Digital transformation in health care goes far beyond introducing new technologies. It demands a systems approach that acknowledges the interconnectedness of policy, infrastructure, human resources, governance, and local realities. In Somalia, the HADDA programme embodies this thinking. It is not simply a project to implement an electronic health record (EHR) system; it is a comprehensive initiative aimed at strengthening the digital foundations of the country’s health system from the ground up.
What Is a Systems Approach in Digital Health?
A systems approach in digital health views technology as just one component of a larger, dynamic ecosystem. It recognises that to be effective, digital solutions must:
Align with national health priorities
Integrate into existing health information systems
Strengthen governance and accountability structures
Build local capacity and promote ownership
Adapt to infrastructure limitations and user needs
This approach avoids quick tech fixes in favour of long-term, sustainable change, building a foundation that can scale, evolve, and respond to real-world constraints.

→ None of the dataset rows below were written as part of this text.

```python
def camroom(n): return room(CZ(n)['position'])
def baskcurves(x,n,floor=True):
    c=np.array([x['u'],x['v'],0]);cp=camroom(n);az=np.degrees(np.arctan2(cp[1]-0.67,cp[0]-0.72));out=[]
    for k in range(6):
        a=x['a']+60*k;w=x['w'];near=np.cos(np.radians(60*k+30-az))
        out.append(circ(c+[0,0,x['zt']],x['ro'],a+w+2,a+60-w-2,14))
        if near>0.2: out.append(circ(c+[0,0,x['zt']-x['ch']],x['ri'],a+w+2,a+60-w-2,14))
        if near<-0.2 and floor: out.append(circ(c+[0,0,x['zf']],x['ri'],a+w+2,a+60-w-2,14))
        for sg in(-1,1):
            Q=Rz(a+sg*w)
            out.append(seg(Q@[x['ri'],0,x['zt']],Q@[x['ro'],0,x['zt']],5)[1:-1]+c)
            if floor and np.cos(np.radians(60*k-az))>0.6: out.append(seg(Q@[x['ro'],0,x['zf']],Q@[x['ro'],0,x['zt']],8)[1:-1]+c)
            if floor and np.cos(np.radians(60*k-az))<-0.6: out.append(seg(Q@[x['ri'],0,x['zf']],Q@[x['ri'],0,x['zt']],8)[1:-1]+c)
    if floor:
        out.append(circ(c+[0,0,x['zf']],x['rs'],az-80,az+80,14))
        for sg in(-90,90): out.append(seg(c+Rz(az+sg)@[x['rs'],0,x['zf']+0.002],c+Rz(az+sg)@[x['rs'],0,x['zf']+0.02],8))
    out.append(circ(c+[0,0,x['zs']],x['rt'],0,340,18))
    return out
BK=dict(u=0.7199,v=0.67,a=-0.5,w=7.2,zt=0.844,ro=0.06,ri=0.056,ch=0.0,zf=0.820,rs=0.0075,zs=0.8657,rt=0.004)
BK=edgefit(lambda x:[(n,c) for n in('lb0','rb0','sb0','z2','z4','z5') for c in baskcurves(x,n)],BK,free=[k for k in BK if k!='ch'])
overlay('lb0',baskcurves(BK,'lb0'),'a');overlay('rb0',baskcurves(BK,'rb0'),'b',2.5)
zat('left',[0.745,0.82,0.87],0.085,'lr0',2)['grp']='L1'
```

How the Systems Approach Was Implemented in HADDA
1. Strengthening Governance and Ownership
From the start, HADDA prioritised government leadership and alignment with national health priorities. Working closely with Somalia’s Ministry of Health and federal member states, the project established multiple coordination platforms to ensure stakeholder alignment and shared ownership. These structures facilitated transparent decision-making and strengthened governance and accountability mechanisms. The digital health system was designed to integrate into existing health information systems, ensuring it served national objectives and supported long-term sustainability.
2. Co-Design and Local Adaptation
Central to HADDA’s approach was a commitment to people-centred design. The electronic health record system, built on a global good platform tailored for low-resource settings, was developed through an iterative process grounded in direct user engagement. Health workers and stakeholders participated in regular focus groups, usability testing, and feedback sessions, ensuring the system evolved in response to real-world needs. This collaborative process led to meaningful improvements, such as redesigned workflows, more intuitive features, and upgrades to hardware that enhanced overall usability and user confidence.
3. Integrated Capacity Building
A holistic digital health system is only as effective as the people who use it. HADDA’s systems approach embedded capacity building at every level—supporting health workers, HMIS teams, IT staff, and institutional partners. Training focused on both foundational digital skills and practical system use, reinforced through hands-on learning, user-friendly resources, and planned support structures. This included digital literacy training, step-by-step guidance on using the electronic health record system, and, at a more advanced level, training in data management, analysis, visualisation, and transforming data into actionable information for decision-making.
4. Evidence-Driven Rollout
Rather than rushing to scale, HADDA adopted a phased implementation strategy. Six model clinics were first used to pilot the system. Insights from this phase informed a scalable rollout plan that emphasised sustainability over speed. Evaluation led by research partner ensured ongoing learning, with real-time data feeding into program design and problem-solving.